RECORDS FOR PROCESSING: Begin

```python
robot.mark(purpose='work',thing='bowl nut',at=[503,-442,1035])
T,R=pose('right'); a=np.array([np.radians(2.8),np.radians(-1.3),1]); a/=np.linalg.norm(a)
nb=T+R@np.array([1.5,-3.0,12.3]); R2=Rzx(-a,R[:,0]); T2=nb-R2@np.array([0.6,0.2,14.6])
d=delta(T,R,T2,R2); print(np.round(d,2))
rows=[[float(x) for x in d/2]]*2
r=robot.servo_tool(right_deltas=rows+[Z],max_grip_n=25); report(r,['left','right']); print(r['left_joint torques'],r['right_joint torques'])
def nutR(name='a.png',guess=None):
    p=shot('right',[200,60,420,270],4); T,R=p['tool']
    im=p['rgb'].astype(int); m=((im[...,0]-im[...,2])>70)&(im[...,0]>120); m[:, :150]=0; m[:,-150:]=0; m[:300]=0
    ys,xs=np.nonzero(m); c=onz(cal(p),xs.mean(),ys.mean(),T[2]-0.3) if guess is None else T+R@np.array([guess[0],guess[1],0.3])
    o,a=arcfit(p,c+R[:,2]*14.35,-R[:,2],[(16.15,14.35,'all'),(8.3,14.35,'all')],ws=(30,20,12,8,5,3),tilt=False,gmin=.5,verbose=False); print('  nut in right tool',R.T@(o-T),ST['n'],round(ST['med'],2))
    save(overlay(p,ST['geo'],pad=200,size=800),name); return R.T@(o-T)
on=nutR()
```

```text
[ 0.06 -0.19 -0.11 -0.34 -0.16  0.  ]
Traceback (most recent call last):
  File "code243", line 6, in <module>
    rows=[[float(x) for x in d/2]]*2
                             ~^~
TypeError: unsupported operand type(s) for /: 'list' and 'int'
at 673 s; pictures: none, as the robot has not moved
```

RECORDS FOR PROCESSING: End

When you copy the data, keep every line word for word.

```python
robot.mark(purpose='work',thing='bowl nut',at=[503,-442,1035])
T,R=pose('right'); a=np.array([np.radians(2.8),np.radians(-1.3),1]); a/=np.linalg.norm(a)
nb=T+R@np.array([1.5,-3.0,12.3]); R2=Rzx(-a,R[:,0]); T2=nb-R2@np.array([0.6,0.2,14.6])
d=delta(T,R,T2,R2); print(np.round(d,2))
rows=[[float(x) for x in d/2]]*2
r=robot.servo_tool(right_deltas=rows+[Z],max_grip_n=25); report(r,['left','right']); print(r['left_joint torques'],r['right_joint torques'])
def nutR(name='a.png',guess=None):
    p=shot('right',[200,60,420,270],4); T,R=p['tool']
    im=p['rgb'].astype(int); m=((im[...,0]-im[...,2])>70)&(im[...,0]>120); m[:, :150]=0; m[:,-150:]=0; m[:300]=0
    ys,xs=np.nonzero(m); c=onz(cal(p),xs.mean(),ys.mean(),T[2]-0.3) if guess is None else T+R@np.array([guess[0],guess[1],0.3])
    o,a=arcfit(p,c+R[:,2]*14.35,-R[:,2],[(16.15,14.35,'all'),(8.3,14.35,'all')],ws=(30,20,12,8,5,3),tilt=False,gmin=.5,verbose=False); print('  nut in right tool',R.T@(o-T),ST['n'],round(ST['med'],2))
    save(overlay(p,ST['geo'],pad=200,size=800),name); return R.T@(o-T)
on=nutR()
```

```text
[ 0.06 -0.19 -0.11 -0.34 -0.16  0.  ]
Traceback (most recent call last):
  File "code243", line 6, in <module>
    rows=[[float(x) for x in d/2]]*2
                             ~^~
TypeError: unsupported operand type(s) for /: 'list' and 'int'
at 673 s; pictures: none, as the robot has not moved
```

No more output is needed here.